Pastor Tunde Bakere
Convener,
Save Nigeria Group, Pastor Tunde Bakare, has accused some church leaders in the
country of aiding and abetting corruption.
The
Serving Overseer of The Latter Rain Assembly also said some churches not only
encourage and harbour corrupt individuals, but also receive ill-gotten money
from them.
He
said this while delivering a speech in preparation for the first
anniversary of the Occupy Nigeria Protest in Lagos on Sunday.
He
said, “The church has failed the nation. Worst oppression is going on in the
churches today. Most churches encourage corrupt leaders by failing to tell them
the truth and collecting their money.”
Speaking
on the theme, ‘Corruption and the Soul of the Nation’, the lawyer regretted
that corruption had robbed the country of the chance to realise its potential.
He
said, “It cripples a nation’s character and drains her of substance.

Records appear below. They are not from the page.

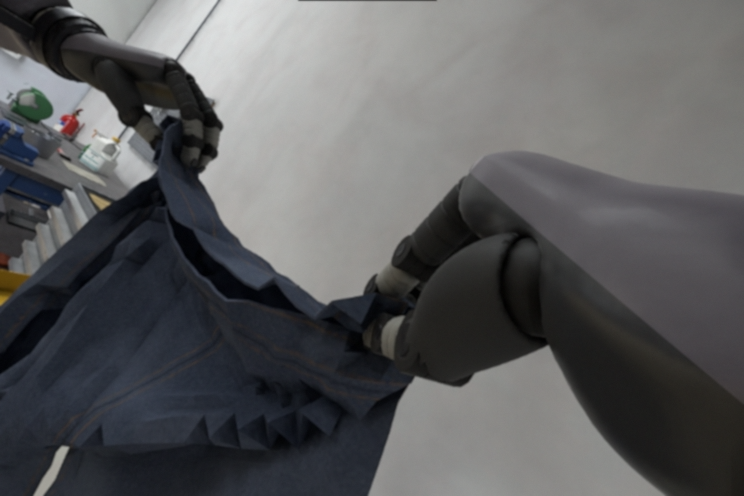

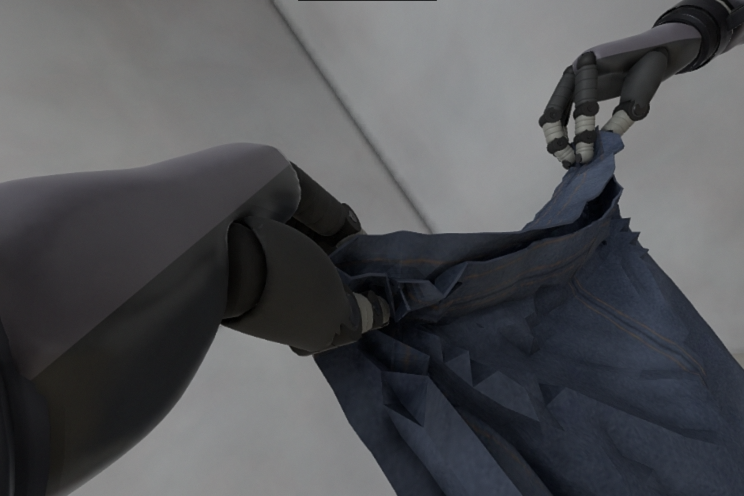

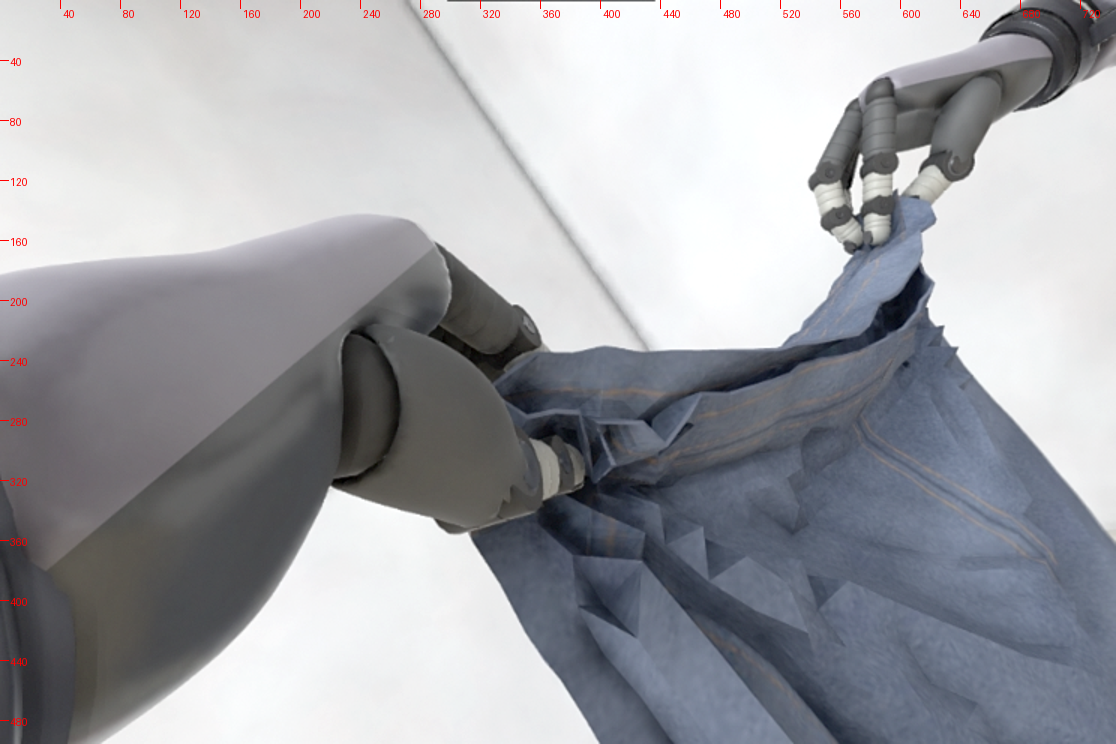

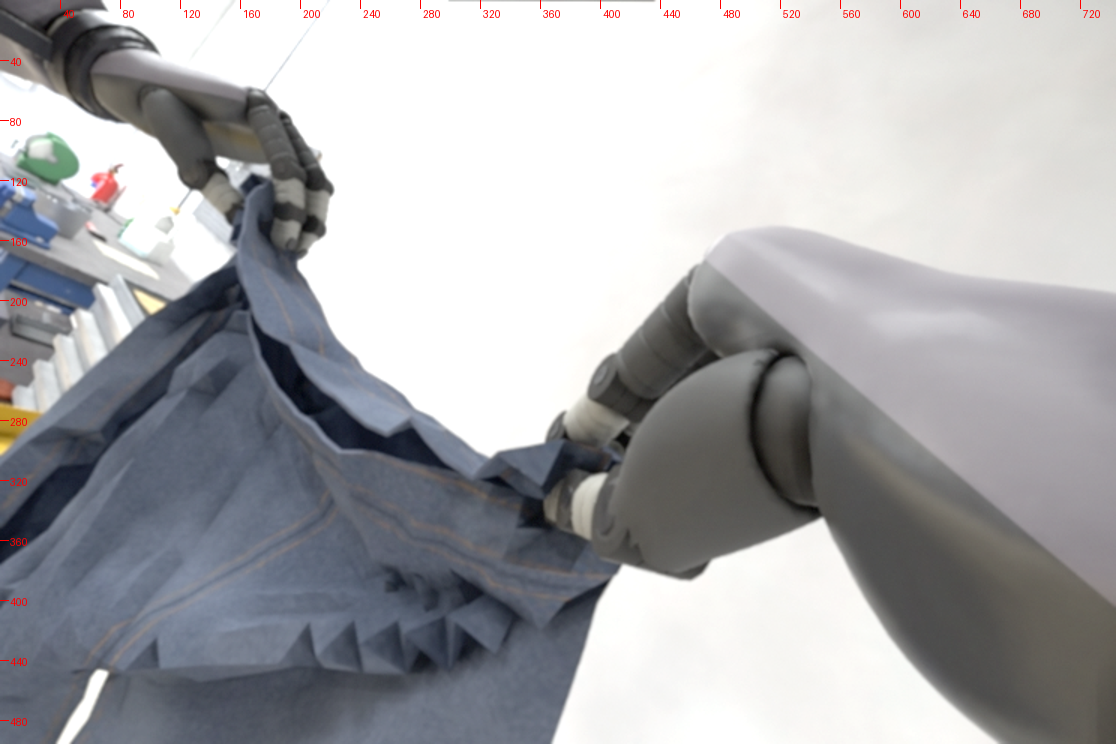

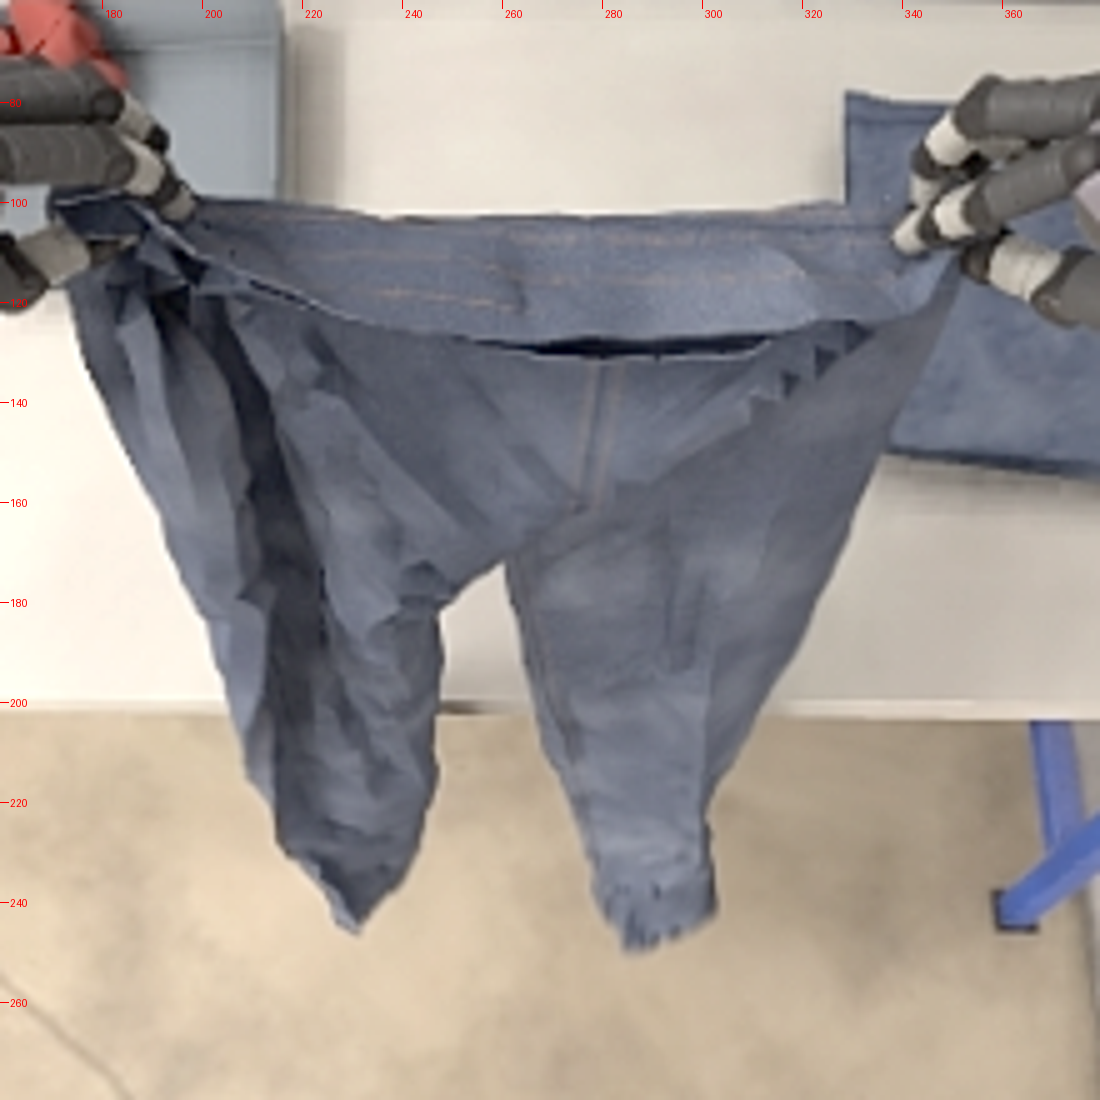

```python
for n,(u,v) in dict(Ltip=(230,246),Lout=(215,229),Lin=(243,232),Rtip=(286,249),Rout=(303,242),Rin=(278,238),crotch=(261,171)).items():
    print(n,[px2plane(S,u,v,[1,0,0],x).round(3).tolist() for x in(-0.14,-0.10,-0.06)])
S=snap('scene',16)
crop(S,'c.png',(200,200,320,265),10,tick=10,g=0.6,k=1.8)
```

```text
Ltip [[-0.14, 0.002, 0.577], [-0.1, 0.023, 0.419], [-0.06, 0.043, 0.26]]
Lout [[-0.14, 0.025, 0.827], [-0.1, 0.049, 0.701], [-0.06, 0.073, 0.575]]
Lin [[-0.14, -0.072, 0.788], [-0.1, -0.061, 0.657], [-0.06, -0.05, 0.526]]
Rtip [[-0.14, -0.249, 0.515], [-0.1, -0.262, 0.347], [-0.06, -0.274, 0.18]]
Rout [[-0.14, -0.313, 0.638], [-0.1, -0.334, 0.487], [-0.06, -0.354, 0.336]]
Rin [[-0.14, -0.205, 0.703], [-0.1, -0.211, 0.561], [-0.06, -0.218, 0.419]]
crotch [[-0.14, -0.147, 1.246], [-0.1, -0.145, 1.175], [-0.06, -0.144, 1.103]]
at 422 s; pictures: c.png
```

We are
confronted daily with news and reports of executive corruption in high places,
assaulted with a legal system that has long lost respect for the sacredness of
justice.
“We
have resorted to worshipping and preserving certain sacred cows and even their
sires. We have a social system that makes a mockery of a country and her feeble
efforts at self-reclamation to the end that even her entire existence becomes a
running joke.
“This
is not mere alarmism. Our country has long been distorted by corruption and it
has progressively eroded her strength and undermined her potential.”
Bakare
reiterated his call for the convening of a national conference, saying it would
help solve some of the country’s socio-economic and political problems.
Recalling
the protest against the fuel subsidy removal in January last year, the Congress
for Progressive Change’s Vice-Presidential candidate for the 2011 presidential
election said it was a collective resolve by Nigerians to fight against
injustice and oppression.
He
said, “The protest was unprecedented that Nigerians across the country,
irrespective of religion and ethnic identification, resisted the subsidy
removal on such a scale.
“From
a little band of people who began to protest and clamour that Nigeria must be
occupied, it steadily grew into a mammoth movement as each one told his
neighbour that this was a chance to snatch our country back. While it lasted,
people were energised. They wanted to question the answers they already had on
the state of affairs in the country.”